Thursday, November 21, 2013






Fifty Years In, The Myth Persists

If you weren't already persuaded that Lee Harvey Oswald was not the lone assassin of President John F. Kennedy, this should convince you:

Lee Harvey Oswald was a communist. We know that a leftist, a communist assassinated JFK. That is the official Warren report conclusion. And yet the media cannot let go of the fact that because there were a lot of white Republican businessmen in Dallas, that it was a climate of hate, a climate of fear, a climate of extremism in Dallas that led to Kennedy's death. Every conspiracy theory that you have heard that makes you think Lee Harvey Oswald was not the assassin was started by the Democrats. Every one.

You go back and look at these wacko movies that they made with all the focus in New Orleans and you will find wacko leftist filmmakers who started all of these conspiracy theories.

As it happens, however, Rush Limbaugh is not the only one in possession of The One True Explanation.™ Politico recently asked of Robin McNeil, Jim Lehrer, and Bob Schieffer  "what do you make of the findings of the Warren Commission?"  Here are the responses, of McNeil in full and exerpts of Lehrer and Schieffer:

(McNeil): It satisfied me because I never had the time or the inclination afterward to become an assassination student or an assassination buff. I have yet to see a bit of evidence that convinces me otherwise. I thought the Oliver Stone movie was ridiculous.

(Lehrer): But I didn’t have any theories that replaced the single-man theory, shooter, and for the last 50 years, I’ve been waiting to hear that story that, OK, somebody on their death bed makes a confession that they were Lee Harvey Oswald’s driver or they helped him get the gun or whatever. That’s not happened and 50 years later, I’m pretty well satisfied that, with the absence of any provable information to the contrary, it was true that it was just one guy, Lee Harvey Oswald. And it was just unbelievable, but it happened that one man did it.

(Schieffer): .I always try to keep an open mind as to whether there may have been someone else involved in some other way. There’s no question that Fidel Castro knew that the Kennedy administration were trying to kill him and sabotage things in Cuba, but there’s never been any evidence that has been shown to me that I found conclusive that there might have been anyone other than Oswald involved.

Actually, Jim Lehrer is correct- it is unbelievable that one man did it.  Politico, as has become the norm, queried interviewees about the findings of the Warren Commission, implying that Chief Justice Warren's group has presented the official government finding.  But as Kennedy assassination scholar Bob Katz reminds us

The House Select Committee on Assassinations, headed by Robert Blakey, a former Justice Department prosecutor, was a two-year probe that included hundreds of interviews, the discovery of new evidence, scientific tests on new and old evidence, plus the most extensive review of available FBI, CIA, Secret Service and Warren Commission files. The HSCA final report stated bluntly that President Kennedy "probably was assassinated as a result of a conspiracy."

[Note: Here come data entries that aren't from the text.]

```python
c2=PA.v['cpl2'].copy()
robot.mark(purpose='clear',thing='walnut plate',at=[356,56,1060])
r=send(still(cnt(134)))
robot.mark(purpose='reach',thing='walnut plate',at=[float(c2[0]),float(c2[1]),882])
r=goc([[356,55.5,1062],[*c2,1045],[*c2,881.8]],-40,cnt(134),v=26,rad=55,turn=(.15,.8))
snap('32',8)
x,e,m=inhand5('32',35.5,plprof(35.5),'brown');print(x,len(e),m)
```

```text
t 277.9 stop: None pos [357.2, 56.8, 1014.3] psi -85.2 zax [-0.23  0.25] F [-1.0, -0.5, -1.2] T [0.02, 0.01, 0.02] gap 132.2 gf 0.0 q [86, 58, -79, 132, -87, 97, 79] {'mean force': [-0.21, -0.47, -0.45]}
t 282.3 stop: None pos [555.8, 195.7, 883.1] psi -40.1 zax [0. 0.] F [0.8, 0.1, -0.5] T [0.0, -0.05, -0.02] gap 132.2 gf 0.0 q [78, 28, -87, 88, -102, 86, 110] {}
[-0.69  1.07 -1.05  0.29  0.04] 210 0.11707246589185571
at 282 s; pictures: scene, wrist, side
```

Didn't know that, huh? Not mentioned in your American history textbook? Well, why would that be?

Rarely (if ever) is anyone asked to comment on the House Select Committee on Investigations, as if the public is to assume that the Warren Commission conducted the official, and only, government investigation. The HCA in 1978 concluded

Scientific Acoustical Evidence Establishes a High Probability That Two Gunmen Fired at President John F. Kennedy; Other Scientific Evidence does not Preclude the Possibility of Two Gunmen Firing at the President; Scientific Evidence Negates Some Specific Conspiracy Allegations.

Perhaps nothing is any more remarkable that, after the Warren Commission- its findings and the committee itself- has been repeatedly debunked over the past half century, its supporters have been given a free pass while the burden of proof has been placed upon conspiracy theorists. The respondent is then expected to summon up a serious demeanor and remark that there has been no evidence presented to suggest a second gunman. And he or she does so without any hint of doubt, suggesting that all evidence has been released and put on public display. But David Talbot, founder of Salon and author, explains

We need the facts – as Jefferson Morley, one of the few journalists to devote serious effort to the Kennedy case, has demonstrated. Morley has been pursuing a lengthy Freedom of Information battle with the CIA to pry loose more than 1,500 documents that the agency is still concealing in defiance of the 1992 JFK Records Act. At long last, we need the government to come clean and provide the American people with what is legally theirs – every piece of classified information relating to the Kennedy assassination. Failing that, if the CIA continues to defy the law, the nation needs another Edward Snowden.